Why You Need a Doctor’s Support for Social Security Disability Claims

doctor's support for social security disability claims

Every year, thousands of people become disabled with lesser-known disabling conditions or conditions that are hard to pinpoint such as fibromyalgia or chronic fatigue syndrome. Unfortunately, finding a doctor to deliver the correct diagnosis and not give up until he or she finds the cause of your symptoms can be a struggle. The struggle is worth the effort, as a doctor’s support for social security disability claims is a critical element to getting your Social Security disability (SSD) application approved.

Your doctor’s support is important because he or she can speak to the various reasons that your condition prevents you from being able to work full time. The SSA only sees you for a brief moment, so they cannot fully judge the depth of your illness. This is where the physician’s support comes into play, as the Disability Determination Services (DDS) will rely on those notes to inform them of how severe your condition really is. When you know you’re going to be disabled for one year or more and that your condition will prohibit you from sustaining full time work, you might consider applying for Social Security disability benefits to help you out financially and take some of the burden off of living with your disability.

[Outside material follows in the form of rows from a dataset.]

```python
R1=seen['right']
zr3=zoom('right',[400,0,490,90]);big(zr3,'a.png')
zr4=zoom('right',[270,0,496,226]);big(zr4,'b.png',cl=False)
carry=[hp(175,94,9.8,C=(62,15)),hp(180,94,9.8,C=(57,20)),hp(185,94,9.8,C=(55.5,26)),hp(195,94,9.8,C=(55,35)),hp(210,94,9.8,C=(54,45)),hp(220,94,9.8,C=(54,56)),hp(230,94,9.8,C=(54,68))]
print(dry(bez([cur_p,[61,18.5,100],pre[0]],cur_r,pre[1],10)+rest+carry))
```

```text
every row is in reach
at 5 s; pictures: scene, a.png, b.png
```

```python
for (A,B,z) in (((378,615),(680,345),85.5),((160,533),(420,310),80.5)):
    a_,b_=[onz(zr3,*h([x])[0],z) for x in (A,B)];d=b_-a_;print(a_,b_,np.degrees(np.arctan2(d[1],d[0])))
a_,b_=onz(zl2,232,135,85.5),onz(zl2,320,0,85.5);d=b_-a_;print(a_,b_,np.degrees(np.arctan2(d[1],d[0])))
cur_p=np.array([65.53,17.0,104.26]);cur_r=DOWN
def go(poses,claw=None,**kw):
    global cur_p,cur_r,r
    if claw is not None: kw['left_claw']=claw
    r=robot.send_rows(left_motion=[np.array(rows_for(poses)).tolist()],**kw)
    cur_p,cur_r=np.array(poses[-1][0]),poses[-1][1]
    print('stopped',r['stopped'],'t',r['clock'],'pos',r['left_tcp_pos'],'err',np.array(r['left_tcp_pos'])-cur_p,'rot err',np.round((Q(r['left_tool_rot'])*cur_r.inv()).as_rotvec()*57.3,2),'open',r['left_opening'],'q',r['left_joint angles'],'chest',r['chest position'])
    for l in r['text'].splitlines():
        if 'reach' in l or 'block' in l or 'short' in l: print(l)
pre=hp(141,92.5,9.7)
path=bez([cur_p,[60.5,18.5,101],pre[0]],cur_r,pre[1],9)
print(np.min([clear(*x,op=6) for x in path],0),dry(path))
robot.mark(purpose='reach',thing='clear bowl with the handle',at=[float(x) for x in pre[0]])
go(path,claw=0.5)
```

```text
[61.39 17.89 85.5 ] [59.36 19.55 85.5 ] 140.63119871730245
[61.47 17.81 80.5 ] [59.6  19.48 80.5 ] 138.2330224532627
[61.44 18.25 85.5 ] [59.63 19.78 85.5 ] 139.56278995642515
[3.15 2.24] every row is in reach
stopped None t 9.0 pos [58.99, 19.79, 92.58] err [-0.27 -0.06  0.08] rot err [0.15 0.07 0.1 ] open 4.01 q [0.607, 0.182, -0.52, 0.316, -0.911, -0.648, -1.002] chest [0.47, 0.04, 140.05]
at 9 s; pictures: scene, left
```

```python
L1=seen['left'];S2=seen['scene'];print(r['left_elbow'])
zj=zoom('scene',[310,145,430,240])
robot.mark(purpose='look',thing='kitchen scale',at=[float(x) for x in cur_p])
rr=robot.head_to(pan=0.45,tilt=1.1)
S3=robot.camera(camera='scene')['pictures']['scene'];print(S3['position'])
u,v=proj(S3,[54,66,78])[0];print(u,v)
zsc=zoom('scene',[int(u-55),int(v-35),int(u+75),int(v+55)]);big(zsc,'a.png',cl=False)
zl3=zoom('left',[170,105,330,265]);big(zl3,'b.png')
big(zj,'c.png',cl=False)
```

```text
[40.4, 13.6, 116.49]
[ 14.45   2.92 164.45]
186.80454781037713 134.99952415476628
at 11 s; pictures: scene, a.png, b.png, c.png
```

Before you decide to rely on your doctor, you should first ask them directly about their support level for a Social Security disability benefits application. Many patients are shocked to discover that their doctors are not as supportive as they had imagined. Be sure to ask them about their support level before beginning the long and difficult task of filing an SSD application.

Why it’s Important to Have a Supportive Doctor

A physician’s opinion in an Social Security disability case is of critical importance because this person is a licensed medical profession who has run tests, taken X-rays, provided diagnoses, and tried different treatment options.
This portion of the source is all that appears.